In Rapid Recovery, server cluster protection is associated with the Rapid Recovery protected machines installed on individual cluster nodes (that is, individual machines in the cluster) and the Rapid Recovery Core, which protects those machines, all as if they were one composite machine.

You can easily configure a Rapid Recovery Core to protect and manage a cluster. In the Core Console, a cluster is organized as a separate entity, which acts as a container that includes the related nodes. For example, in the left navigation area, under the Protected Machines menu, protected clusters are listed. Directly below each cluster, the associated individual nodes or agent machines appear. Each of these is a protected machine on which the Rapid Recovery Agent software is installed. If you click on the cluster, the Summary page for the cluster appears in the Core Console.

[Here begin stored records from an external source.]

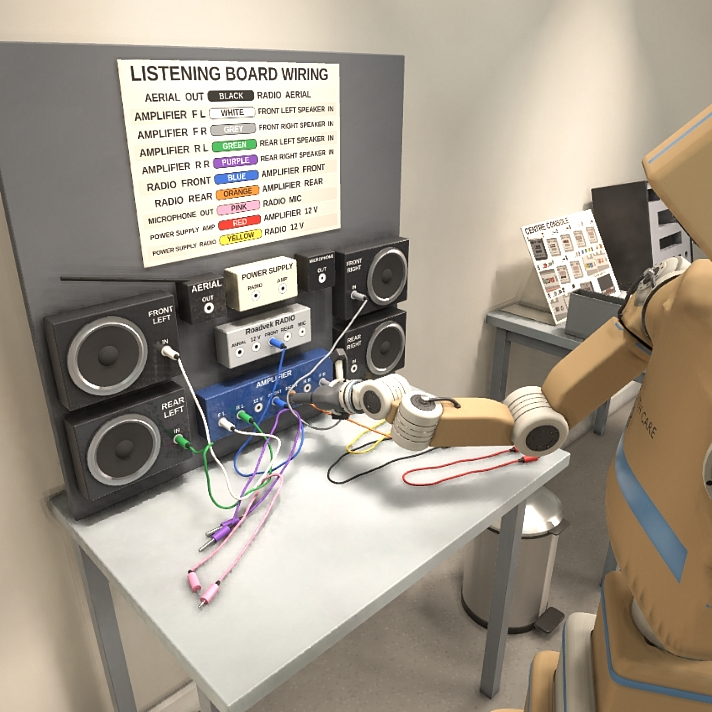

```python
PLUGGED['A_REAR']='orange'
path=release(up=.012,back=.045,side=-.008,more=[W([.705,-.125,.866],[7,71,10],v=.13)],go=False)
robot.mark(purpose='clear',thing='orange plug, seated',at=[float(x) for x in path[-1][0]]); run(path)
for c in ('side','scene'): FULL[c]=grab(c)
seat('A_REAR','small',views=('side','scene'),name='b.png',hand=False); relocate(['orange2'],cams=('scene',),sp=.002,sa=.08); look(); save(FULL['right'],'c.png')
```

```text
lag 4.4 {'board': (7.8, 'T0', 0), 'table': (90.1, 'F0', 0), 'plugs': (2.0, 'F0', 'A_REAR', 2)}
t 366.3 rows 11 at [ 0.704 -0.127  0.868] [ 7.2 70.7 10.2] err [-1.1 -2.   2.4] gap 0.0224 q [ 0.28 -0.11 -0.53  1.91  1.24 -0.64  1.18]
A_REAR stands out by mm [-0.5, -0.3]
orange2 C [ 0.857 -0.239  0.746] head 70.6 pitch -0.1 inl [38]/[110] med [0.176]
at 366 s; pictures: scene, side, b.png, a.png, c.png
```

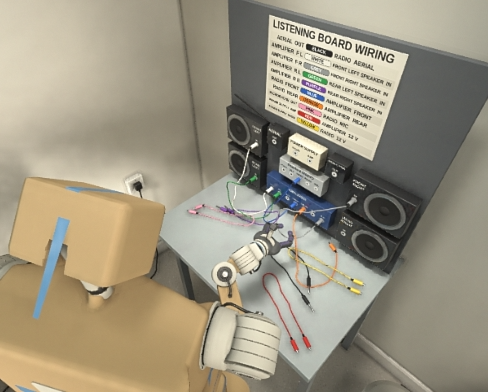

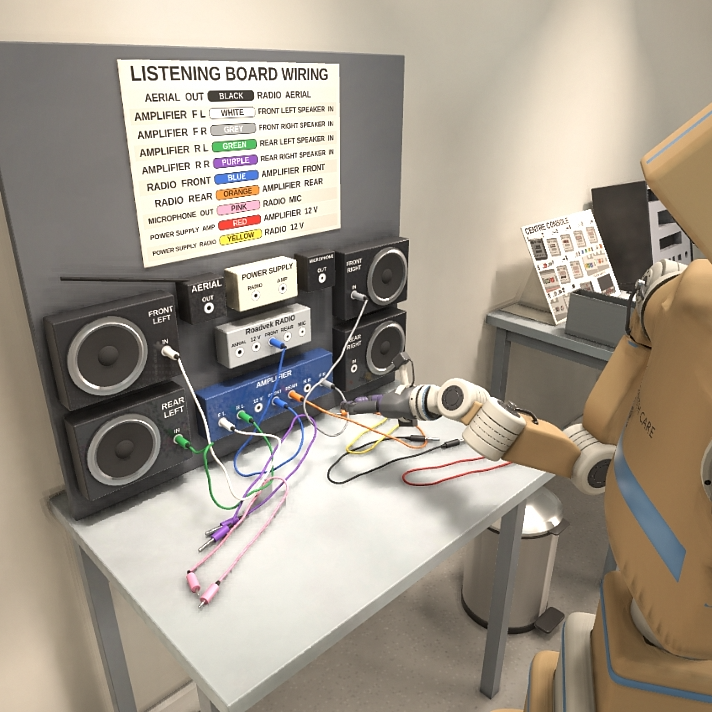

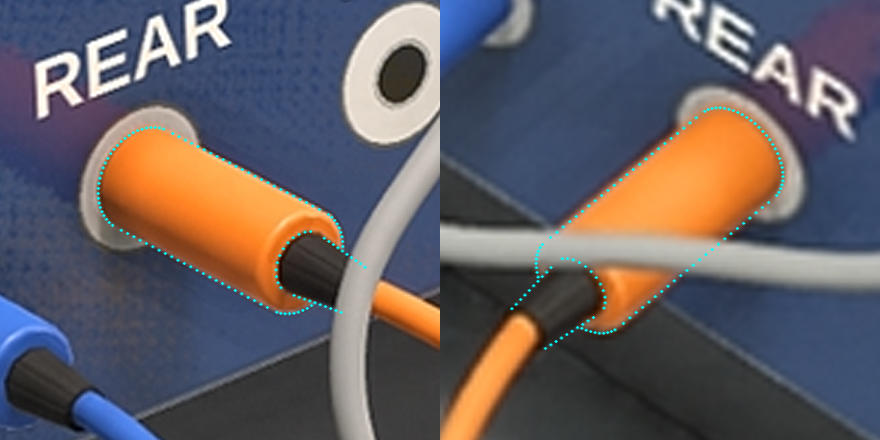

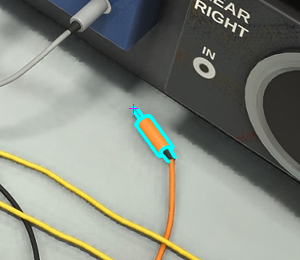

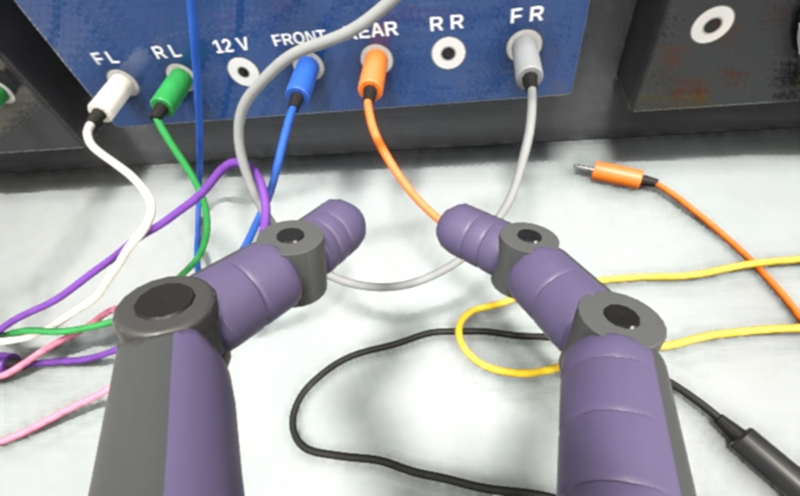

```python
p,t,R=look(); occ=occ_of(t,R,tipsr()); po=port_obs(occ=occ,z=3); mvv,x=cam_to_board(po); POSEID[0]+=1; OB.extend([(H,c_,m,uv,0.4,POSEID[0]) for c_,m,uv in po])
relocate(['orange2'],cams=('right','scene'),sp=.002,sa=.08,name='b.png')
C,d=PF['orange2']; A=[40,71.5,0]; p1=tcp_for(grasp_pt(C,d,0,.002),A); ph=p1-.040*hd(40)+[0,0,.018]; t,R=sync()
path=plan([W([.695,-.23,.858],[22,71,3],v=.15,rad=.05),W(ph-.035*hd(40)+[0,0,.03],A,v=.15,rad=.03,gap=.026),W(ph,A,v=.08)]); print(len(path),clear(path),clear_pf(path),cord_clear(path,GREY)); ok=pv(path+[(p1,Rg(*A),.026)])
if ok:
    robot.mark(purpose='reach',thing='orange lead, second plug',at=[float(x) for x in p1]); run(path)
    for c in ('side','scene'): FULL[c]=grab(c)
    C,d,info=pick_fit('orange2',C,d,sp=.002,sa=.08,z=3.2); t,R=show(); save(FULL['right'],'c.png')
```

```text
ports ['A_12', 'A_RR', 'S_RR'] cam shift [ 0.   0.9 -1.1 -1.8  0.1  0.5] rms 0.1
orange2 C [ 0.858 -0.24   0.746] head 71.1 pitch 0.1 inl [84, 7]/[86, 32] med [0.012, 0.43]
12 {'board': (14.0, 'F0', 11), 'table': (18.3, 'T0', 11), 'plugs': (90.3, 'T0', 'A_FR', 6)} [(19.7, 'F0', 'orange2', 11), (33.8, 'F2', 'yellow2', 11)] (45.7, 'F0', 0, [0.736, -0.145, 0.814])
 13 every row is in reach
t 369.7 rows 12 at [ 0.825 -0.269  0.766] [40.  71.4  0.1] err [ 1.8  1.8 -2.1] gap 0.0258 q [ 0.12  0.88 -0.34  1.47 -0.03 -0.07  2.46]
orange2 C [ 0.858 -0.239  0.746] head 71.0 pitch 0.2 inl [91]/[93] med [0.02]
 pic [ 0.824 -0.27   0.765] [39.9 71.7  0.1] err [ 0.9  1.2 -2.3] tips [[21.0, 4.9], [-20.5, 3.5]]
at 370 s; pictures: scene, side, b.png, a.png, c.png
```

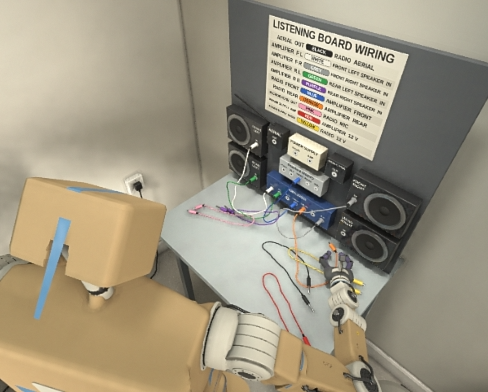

At the Core and cluster levels, you can view information about the cluster, such as the list of related nodes and shared volumes. When showing information for a cluster in the Core Console, you can click Protected Nodes in the top navigation menu to view a summary table of individual nodes in the cluster. From that summary table, for each node, you can perform functions such as forcing a snapshot; performing a one-time export or setting up virtual standby; mounting or viewing recovery points; restoring from a recovery point; converting the cluster node to its own protected machine; or removing the node from protection. If the node is an Exchange or SQL Server, you will also see the option to truncate logs.

At the cluster level, you can also view corresponding Exchange and SQL cluster metadata for the nodes in the cluster. You can specify settings for the entire cluster and the shared volumes in that cluster.

If you click on any node in the cluster from the left navigation menu, the information displayed in the Core Console is specific to that node of the cluster. Here you can view information specific to that node, or configure settings just for that node.